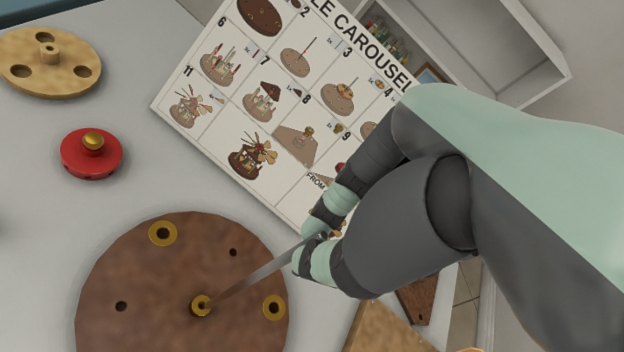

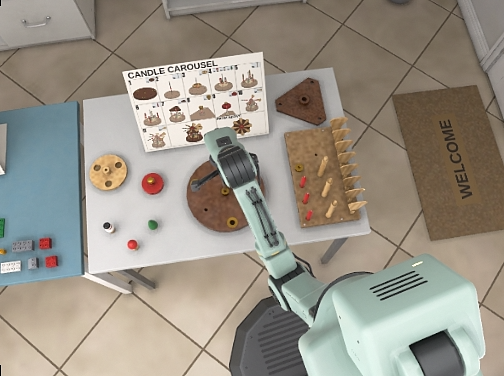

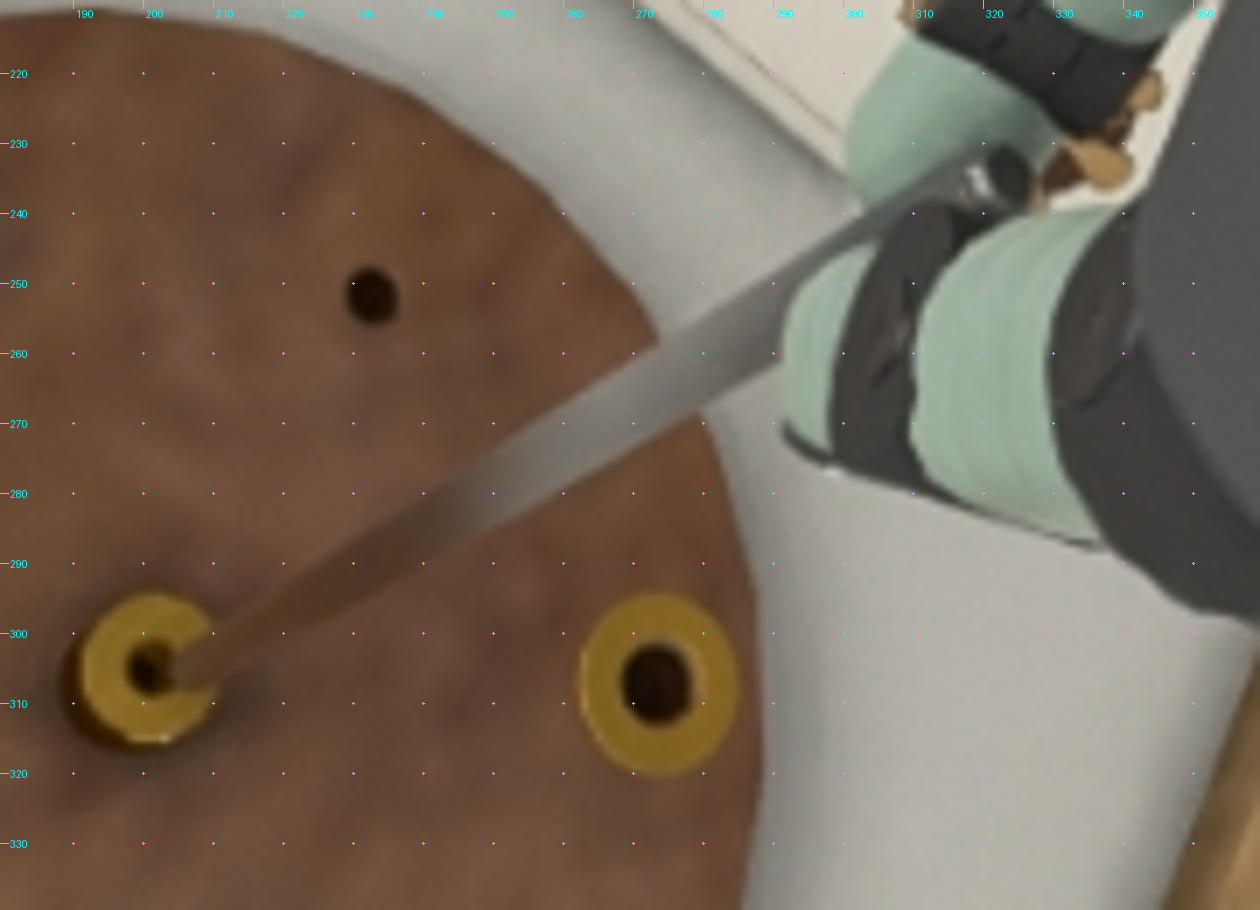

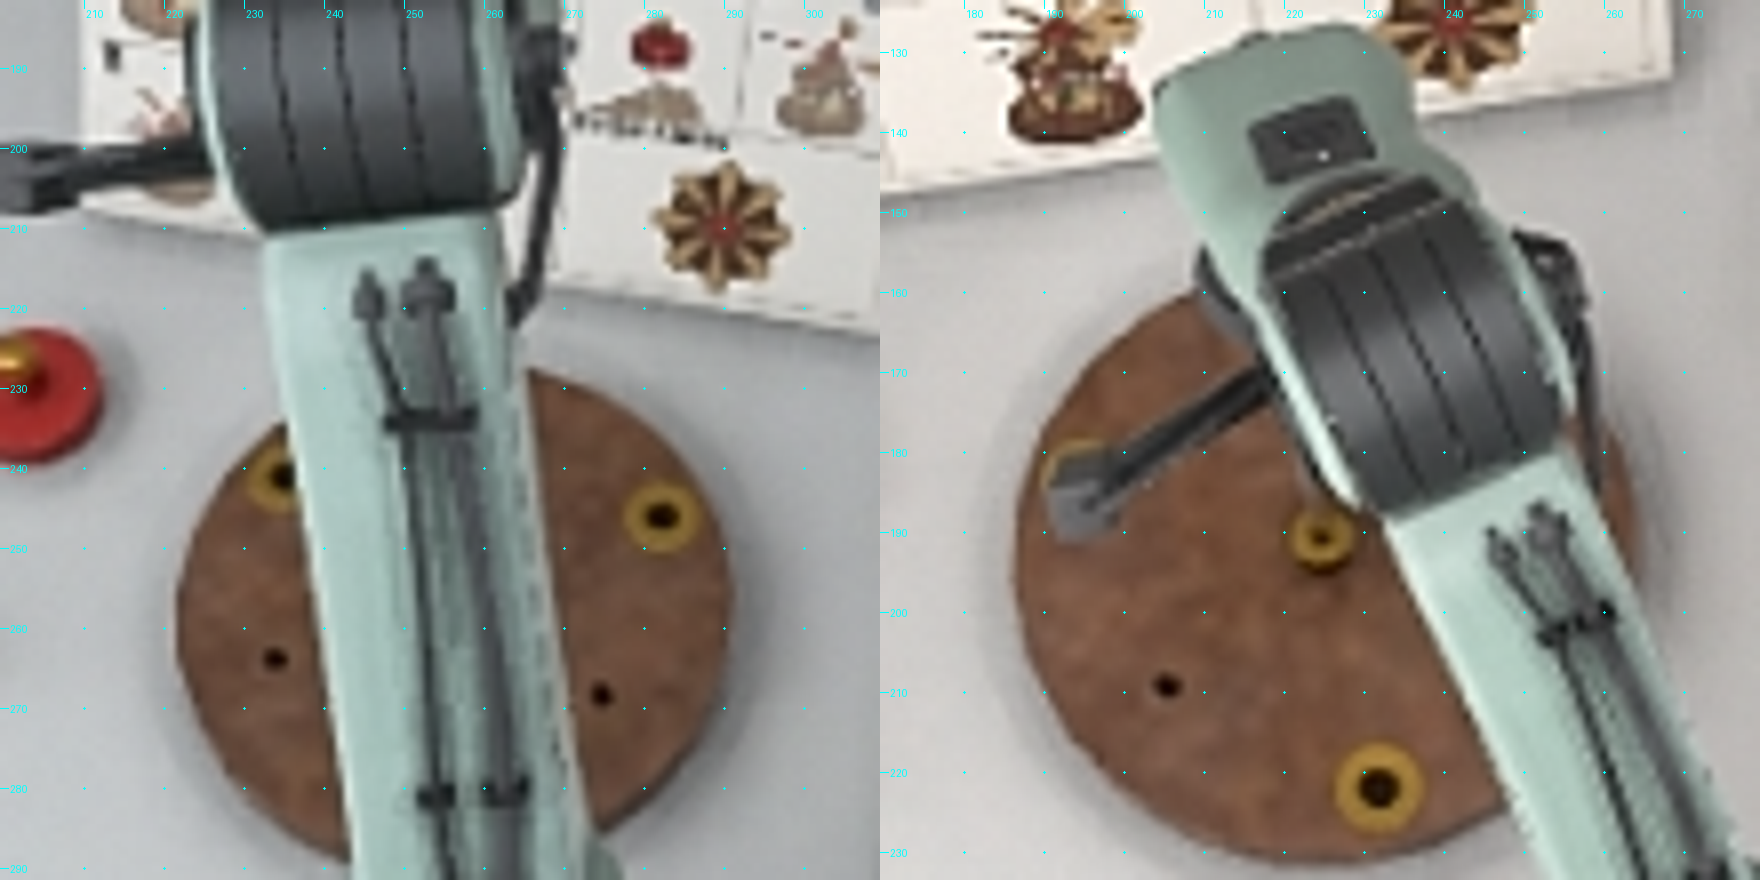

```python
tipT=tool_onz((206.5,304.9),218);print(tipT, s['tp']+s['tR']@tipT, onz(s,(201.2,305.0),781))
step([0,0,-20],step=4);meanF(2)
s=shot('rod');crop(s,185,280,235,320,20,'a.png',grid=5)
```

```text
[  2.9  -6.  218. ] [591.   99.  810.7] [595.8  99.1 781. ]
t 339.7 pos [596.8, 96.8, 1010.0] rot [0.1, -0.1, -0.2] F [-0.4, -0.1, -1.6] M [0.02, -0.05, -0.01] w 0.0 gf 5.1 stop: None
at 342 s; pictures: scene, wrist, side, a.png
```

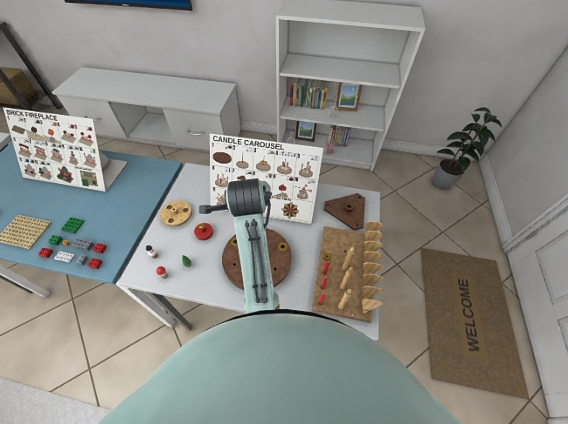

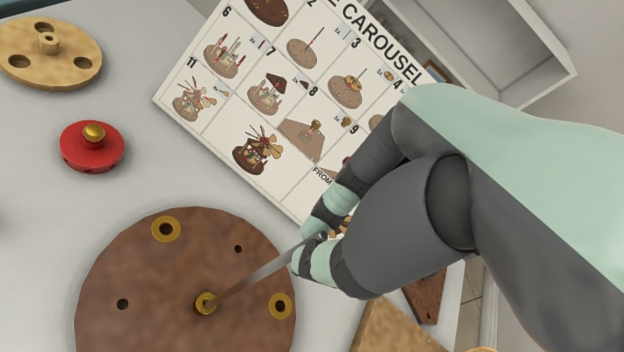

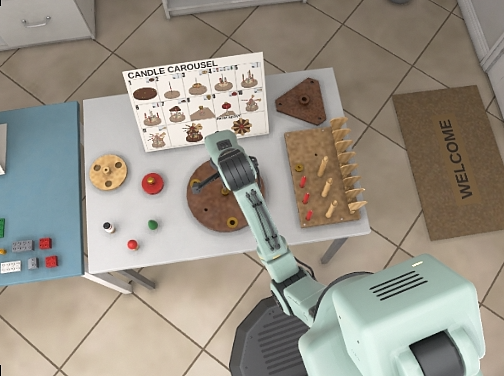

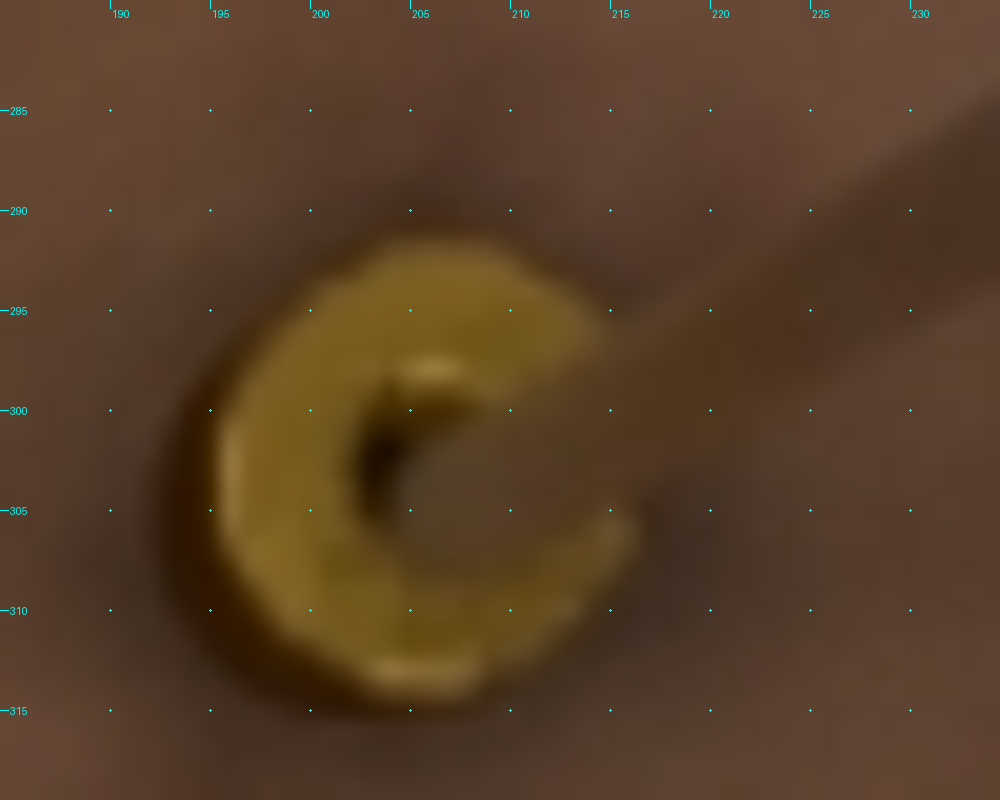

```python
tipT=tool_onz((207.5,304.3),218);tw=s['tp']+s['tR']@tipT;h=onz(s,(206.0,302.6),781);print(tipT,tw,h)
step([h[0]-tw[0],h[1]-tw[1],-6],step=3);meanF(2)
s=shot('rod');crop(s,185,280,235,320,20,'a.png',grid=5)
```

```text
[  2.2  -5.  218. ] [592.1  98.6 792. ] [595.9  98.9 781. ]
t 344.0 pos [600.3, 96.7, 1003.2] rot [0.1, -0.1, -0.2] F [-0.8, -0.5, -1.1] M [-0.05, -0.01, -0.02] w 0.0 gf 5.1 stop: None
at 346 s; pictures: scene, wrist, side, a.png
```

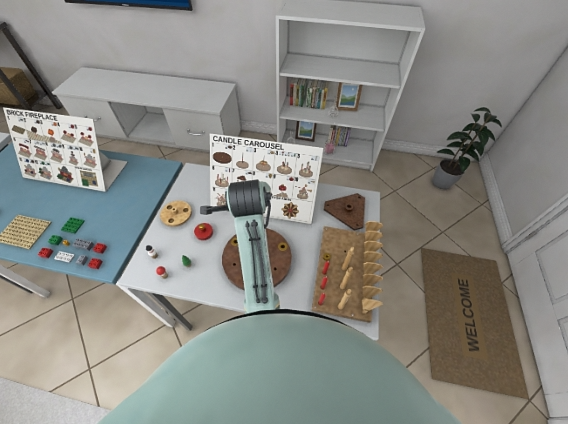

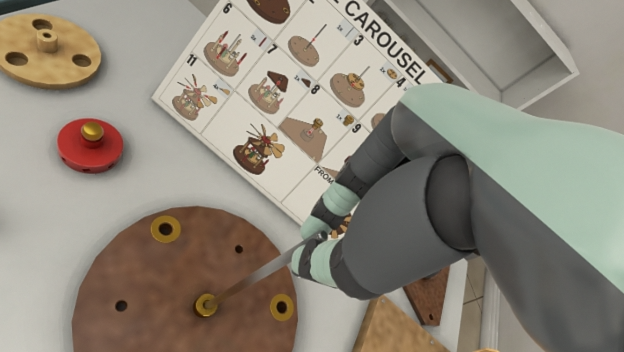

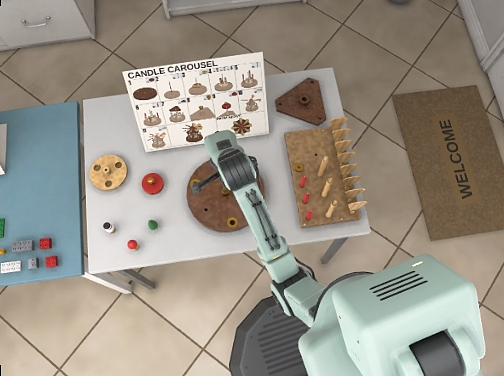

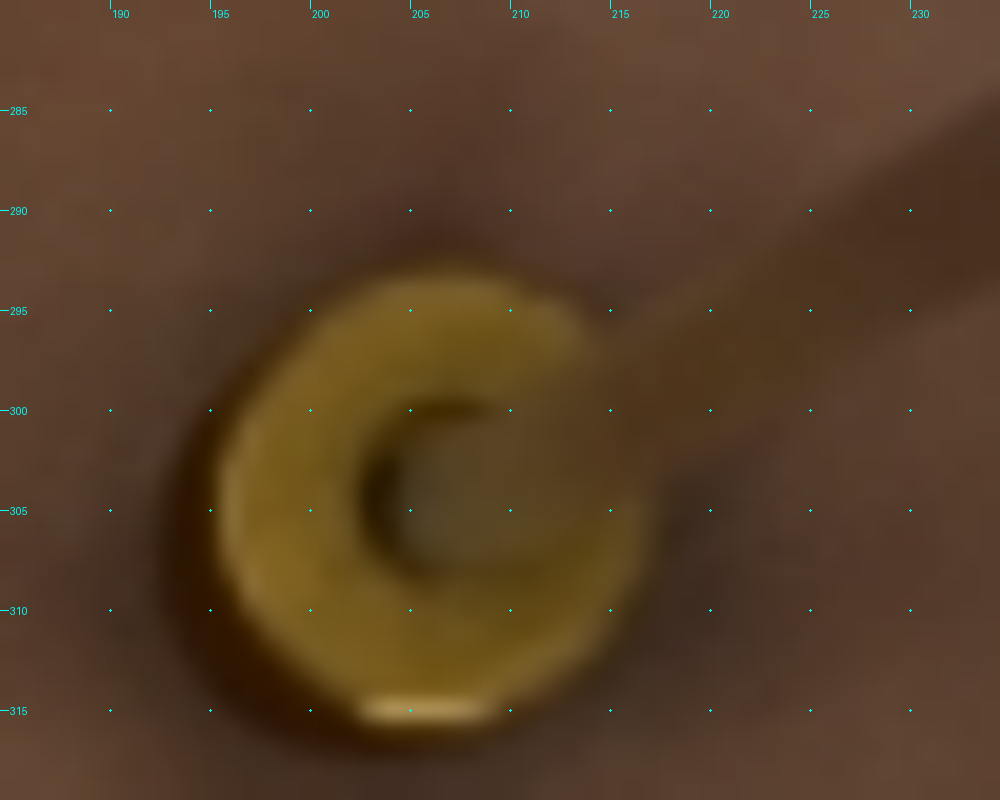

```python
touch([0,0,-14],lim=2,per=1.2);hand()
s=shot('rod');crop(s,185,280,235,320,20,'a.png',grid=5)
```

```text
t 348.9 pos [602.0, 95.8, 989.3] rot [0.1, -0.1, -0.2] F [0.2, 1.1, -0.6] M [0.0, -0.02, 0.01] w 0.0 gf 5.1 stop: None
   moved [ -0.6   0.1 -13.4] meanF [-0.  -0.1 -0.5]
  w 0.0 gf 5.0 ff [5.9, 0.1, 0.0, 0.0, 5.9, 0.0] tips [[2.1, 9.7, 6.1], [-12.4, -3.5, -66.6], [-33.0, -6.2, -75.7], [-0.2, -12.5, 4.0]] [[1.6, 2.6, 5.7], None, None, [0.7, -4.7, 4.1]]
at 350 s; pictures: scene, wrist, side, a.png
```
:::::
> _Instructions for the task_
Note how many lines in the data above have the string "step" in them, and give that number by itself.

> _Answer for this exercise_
2